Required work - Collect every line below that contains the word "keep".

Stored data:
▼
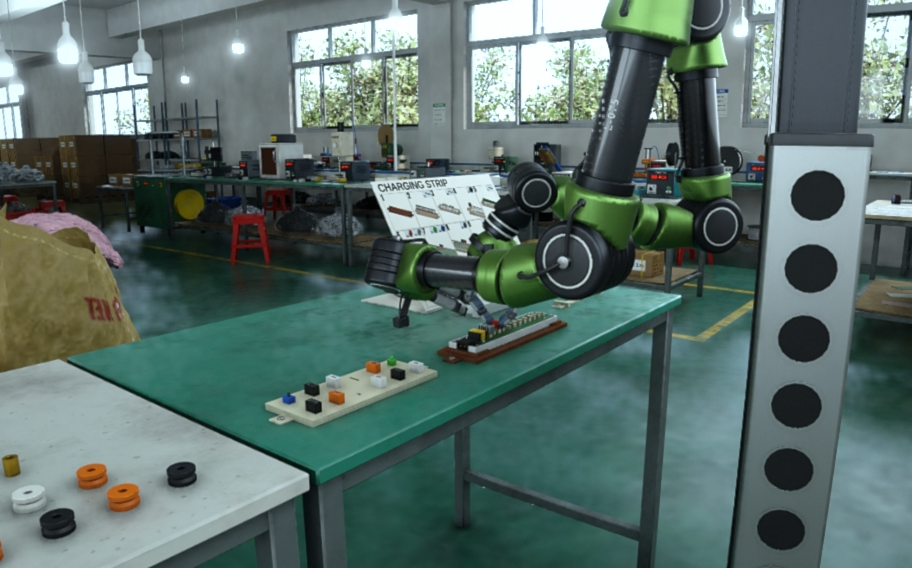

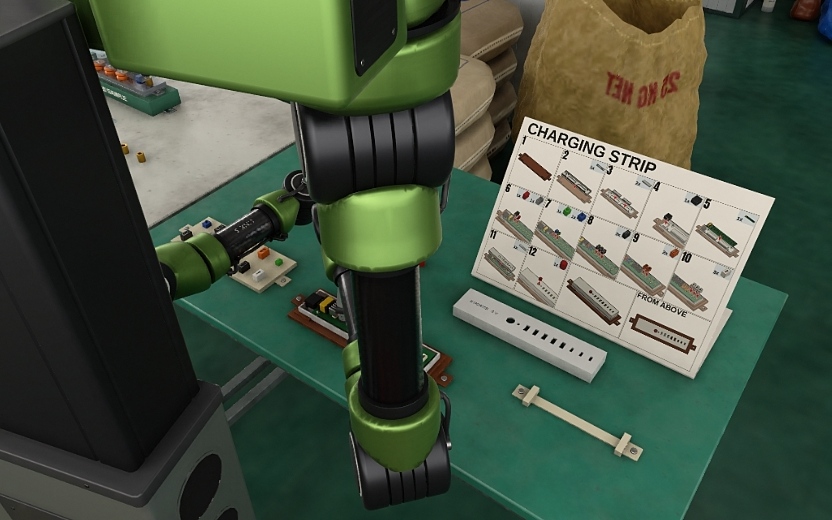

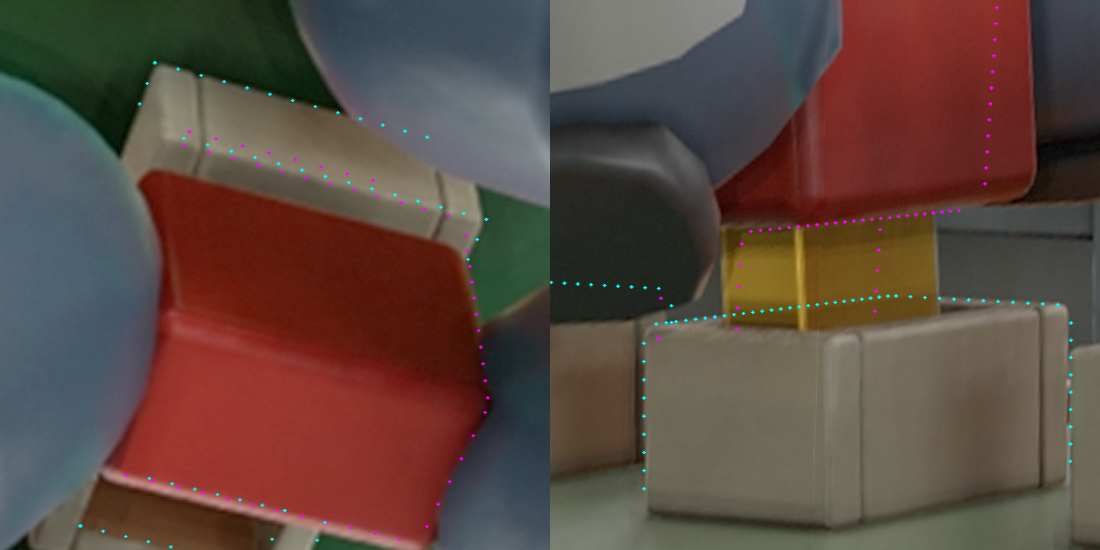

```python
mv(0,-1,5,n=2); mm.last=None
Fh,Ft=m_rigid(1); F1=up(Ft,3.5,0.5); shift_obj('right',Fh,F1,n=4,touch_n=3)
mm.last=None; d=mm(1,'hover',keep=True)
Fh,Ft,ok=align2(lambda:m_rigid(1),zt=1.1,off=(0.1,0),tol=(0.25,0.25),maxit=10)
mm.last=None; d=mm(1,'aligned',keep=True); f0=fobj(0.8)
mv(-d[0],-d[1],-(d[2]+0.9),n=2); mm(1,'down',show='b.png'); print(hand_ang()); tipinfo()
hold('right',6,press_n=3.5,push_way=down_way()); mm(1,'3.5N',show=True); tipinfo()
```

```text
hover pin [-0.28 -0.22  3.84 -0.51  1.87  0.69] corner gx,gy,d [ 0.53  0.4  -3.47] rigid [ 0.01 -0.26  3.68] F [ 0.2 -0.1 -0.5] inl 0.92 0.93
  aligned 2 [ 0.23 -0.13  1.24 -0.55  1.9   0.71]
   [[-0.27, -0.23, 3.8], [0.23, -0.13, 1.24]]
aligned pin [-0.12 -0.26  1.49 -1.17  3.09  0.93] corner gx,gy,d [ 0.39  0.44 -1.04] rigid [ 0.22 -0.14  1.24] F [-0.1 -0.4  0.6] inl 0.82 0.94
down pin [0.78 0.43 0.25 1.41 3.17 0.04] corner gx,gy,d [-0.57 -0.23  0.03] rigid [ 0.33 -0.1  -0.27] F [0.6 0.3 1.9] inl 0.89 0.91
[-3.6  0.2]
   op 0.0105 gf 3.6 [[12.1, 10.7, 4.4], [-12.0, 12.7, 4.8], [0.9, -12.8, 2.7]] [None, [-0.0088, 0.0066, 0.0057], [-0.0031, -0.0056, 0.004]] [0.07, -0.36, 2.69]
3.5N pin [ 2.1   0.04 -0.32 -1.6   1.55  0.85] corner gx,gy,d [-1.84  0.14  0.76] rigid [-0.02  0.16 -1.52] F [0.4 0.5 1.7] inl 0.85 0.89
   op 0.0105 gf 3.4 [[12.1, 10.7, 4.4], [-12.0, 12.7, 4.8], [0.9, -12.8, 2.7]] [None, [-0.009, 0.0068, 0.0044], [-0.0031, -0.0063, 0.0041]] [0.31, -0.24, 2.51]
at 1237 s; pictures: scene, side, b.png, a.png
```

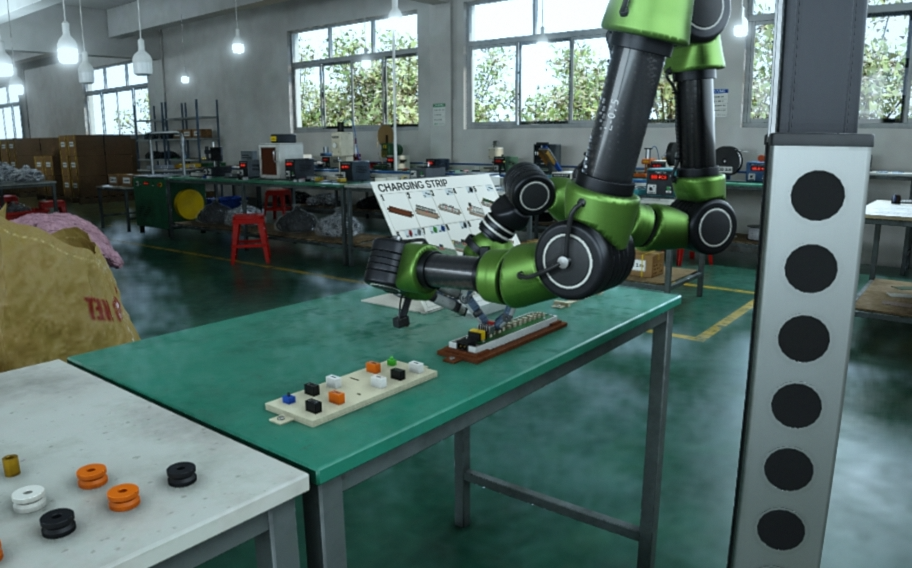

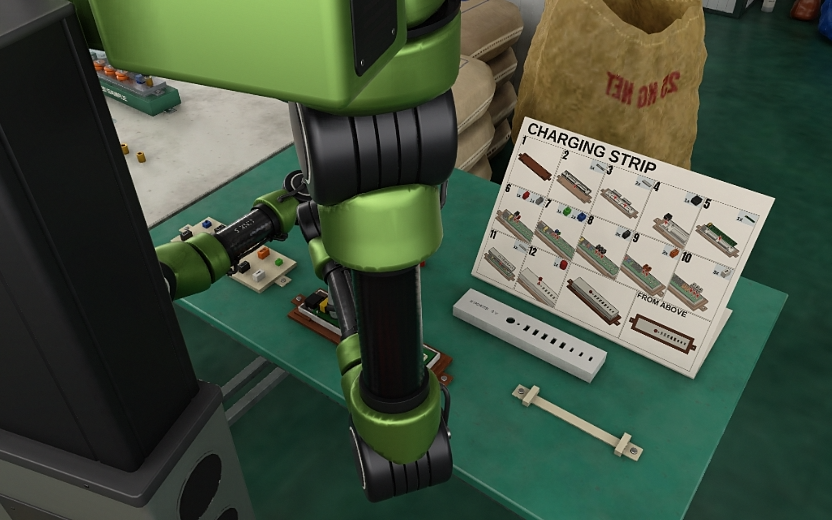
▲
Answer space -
mm.last=None; d=mm(1,'hover',keep=True)
mm.last=None; d=mm(1,'aligned',keep=True); f0=fobj(0.8)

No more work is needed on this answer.